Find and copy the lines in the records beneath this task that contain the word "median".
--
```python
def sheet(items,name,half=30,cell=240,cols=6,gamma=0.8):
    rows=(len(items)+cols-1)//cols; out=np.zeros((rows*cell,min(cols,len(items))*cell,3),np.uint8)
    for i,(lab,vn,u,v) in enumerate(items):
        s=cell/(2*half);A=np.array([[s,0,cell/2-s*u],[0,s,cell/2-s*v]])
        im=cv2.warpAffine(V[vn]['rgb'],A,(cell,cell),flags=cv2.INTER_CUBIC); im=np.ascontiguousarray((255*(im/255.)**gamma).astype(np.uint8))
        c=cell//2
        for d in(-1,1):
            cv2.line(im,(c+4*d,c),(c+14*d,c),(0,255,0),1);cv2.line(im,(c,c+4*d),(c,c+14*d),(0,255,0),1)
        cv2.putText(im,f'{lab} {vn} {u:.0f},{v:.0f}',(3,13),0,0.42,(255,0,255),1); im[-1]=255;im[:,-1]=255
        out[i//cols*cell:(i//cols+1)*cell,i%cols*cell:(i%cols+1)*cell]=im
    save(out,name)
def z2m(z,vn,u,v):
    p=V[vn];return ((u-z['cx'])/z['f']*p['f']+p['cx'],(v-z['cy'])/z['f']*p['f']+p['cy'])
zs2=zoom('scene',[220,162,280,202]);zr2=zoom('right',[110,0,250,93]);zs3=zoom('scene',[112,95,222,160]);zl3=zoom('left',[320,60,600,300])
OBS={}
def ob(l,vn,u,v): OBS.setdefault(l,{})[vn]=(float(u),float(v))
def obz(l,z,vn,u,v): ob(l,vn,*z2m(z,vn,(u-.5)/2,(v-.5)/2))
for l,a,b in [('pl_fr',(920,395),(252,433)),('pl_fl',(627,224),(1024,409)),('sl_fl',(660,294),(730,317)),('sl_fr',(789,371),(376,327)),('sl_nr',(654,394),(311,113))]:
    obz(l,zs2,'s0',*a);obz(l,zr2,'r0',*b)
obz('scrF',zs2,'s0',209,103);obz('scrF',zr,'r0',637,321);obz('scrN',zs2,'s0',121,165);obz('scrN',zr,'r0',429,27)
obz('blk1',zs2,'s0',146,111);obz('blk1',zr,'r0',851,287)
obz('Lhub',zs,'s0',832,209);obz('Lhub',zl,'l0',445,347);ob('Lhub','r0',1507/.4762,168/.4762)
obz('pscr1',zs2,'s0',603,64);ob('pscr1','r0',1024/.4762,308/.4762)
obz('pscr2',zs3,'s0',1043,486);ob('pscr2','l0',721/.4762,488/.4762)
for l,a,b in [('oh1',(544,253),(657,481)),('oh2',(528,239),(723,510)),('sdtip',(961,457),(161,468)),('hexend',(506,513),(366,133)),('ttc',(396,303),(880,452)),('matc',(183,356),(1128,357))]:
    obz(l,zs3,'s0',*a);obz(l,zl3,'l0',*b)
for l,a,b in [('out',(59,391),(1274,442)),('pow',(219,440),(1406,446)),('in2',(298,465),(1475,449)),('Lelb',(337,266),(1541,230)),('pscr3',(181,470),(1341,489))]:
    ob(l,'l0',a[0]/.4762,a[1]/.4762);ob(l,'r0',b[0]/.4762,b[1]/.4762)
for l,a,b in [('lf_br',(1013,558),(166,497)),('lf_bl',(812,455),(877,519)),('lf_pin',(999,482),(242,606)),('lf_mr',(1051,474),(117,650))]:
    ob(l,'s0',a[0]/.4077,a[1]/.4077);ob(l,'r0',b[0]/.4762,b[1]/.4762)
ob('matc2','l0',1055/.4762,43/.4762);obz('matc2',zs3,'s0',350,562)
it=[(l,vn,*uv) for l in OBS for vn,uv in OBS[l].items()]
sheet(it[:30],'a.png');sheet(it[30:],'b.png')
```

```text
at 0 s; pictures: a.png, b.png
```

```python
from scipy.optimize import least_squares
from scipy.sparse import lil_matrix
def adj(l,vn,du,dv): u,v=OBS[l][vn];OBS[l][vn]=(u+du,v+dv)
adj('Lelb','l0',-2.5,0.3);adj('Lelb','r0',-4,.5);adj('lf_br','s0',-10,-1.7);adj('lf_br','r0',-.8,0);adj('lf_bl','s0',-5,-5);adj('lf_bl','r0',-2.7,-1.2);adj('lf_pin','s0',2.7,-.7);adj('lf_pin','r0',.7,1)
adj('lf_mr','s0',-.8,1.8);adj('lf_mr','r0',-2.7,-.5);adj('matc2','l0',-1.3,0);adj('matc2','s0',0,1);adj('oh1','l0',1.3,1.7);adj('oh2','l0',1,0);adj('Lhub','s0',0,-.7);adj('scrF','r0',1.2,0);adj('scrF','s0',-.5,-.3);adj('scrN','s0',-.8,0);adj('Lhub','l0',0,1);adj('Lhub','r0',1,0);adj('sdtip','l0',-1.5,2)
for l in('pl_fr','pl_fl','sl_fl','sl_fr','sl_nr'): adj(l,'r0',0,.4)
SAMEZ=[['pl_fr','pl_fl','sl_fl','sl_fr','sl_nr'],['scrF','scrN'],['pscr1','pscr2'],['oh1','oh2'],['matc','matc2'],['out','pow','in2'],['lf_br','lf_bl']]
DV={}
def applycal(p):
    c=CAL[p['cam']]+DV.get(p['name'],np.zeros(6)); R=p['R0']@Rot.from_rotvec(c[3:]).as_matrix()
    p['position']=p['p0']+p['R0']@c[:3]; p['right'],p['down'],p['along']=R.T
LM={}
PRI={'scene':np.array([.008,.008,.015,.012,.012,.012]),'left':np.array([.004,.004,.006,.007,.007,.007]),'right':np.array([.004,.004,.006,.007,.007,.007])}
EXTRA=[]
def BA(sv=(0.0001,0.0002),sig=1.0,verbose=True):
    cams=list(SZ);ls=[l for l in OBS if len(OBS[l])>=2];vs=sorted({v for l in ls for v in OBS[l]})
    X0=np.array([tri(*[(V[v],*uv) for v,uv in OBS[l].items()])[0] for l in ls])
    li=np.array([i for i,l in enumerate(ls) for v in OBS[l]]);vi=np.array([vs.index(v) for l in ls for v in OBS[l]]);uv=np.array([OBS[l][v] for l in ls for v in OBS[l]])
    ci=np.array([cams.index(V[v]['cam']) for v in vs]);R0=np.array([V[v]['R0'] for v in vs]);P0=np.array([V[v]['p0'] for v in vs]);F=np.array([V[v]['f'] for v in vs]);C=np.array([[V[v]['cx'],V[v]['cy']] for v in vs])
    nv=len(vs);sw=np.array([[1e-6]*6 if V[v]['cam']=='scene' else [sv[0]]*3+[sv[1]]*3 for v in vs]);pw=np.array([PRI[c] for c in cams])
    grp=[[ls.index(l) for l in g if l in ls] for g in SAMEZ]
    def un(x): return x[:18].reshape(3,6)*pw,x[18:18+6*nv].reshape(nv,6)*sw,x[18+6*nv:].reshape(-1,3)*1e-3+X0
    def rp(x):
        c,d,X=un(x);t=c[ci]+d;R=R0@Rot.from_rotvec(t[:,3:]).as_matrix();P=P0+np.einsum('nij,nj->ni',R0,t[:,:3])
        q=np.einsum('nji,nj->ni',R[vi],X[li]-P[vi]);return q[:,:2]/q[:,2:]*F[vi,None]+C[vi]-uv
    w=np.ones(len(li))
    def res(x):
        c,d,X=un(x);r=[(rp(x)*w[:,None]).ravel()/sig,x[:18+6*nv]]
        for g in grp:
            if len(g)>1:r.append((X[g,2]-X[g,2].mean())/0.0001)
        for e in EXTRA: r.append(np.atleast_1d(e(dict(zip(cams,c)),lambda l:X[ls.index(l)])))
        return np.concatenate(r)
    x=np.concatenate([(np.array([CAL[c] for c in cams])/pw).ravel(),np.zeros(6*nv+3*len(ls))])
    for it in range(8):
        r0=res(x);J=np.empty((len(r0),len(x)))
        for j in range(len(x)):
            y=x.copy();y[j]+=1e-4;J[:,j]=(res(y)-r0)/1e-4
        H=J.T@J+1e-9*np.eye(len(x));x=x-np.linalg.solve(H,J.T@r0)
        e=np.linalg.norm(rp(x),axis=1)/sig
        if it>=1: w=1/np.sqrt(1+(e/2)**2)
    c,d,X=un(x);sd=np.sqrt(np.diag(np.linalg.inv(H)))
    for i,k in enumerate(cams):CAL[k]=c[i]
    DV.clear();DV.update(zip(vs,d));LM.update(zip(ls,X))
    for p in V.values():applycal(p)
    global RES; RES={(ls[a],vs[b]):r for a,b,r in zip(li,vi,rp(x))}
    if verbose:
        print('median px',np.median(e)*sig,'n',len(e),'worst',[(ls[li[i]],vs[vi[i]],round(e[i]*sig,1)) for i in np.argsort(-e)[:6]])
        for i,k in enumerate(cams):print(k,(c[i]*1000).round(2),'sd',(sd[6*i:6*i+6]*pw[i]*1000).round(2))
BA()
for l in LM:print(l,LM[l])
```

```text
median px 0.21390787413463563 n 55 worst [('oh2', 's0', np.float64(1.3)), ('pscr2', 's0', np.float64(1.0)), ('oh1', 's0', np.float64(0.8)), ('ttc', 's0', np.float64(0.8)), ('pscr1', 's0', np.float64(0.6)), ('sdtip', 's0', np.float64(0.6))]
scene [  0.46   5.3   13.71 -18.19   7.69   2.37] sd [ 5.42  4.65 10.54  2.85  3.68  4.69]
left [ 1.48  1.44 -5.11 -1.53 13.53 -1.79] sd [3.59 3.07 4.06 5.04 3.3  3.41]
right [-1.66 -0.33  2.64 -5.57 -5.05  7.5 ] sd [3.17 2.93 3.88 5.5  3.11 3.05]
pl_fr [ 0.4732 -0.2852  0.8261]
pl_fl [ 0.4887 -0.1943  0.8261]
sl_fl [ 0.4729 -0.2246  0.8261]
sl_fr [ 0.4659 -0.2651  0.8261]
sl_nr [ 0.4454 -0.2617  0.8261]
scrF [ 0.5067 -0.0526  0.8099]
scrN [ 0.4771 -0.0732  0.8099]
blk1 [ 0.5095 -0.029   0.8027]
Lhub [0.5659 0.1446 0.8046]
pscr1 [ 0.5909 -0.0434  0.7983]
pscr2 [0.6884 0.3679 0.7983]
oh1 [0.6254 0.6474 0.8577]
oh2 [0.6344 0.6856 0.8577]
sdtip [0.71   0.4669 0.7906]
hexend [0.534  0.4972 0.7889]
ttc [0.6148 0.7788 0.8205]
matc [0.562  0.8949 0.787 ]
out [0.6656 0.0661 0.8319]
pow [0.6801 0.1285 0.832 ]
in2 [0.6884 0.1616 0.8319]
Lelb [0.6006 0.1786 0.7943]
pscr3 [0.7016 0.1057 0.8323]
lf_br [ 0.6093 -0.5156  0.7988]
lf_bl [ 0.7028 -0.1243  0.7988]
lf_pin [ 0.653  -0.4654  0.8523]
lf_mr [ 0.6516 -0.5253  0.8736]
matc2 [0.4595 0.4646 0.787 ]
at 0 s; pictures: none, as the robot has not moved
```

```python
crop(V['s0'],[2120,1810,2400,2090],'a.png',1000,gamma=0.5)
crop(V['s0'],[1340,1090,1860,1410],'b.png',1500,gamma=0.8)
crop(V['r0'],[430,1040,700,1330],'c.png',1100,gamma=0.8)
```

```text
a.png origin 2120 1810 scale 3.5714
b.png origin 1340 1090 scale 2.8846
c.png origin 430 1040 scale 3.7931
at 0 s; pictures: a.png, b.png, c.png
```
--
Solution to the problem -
        print('median px',np.median(e)*sig,'n',len(e),'worst',[(ls[li[i]],vs[vi[i]],round(e[i]*sig,1)) for i in np.argsort(-e)[:6]])
median px 0.21390787413463563 n 55 worst [('oh2', 's0', np.float64(1.3)), ('pscr2', 's0', np.float64(1.0)), ('oh1', 's0', np.float64(0.8)), ('ttc', 's0', np.float64(0.8)), ('pscr1', 's0', np.float64(0.6)), ('sdtip', 's0', np.float64(0.6))]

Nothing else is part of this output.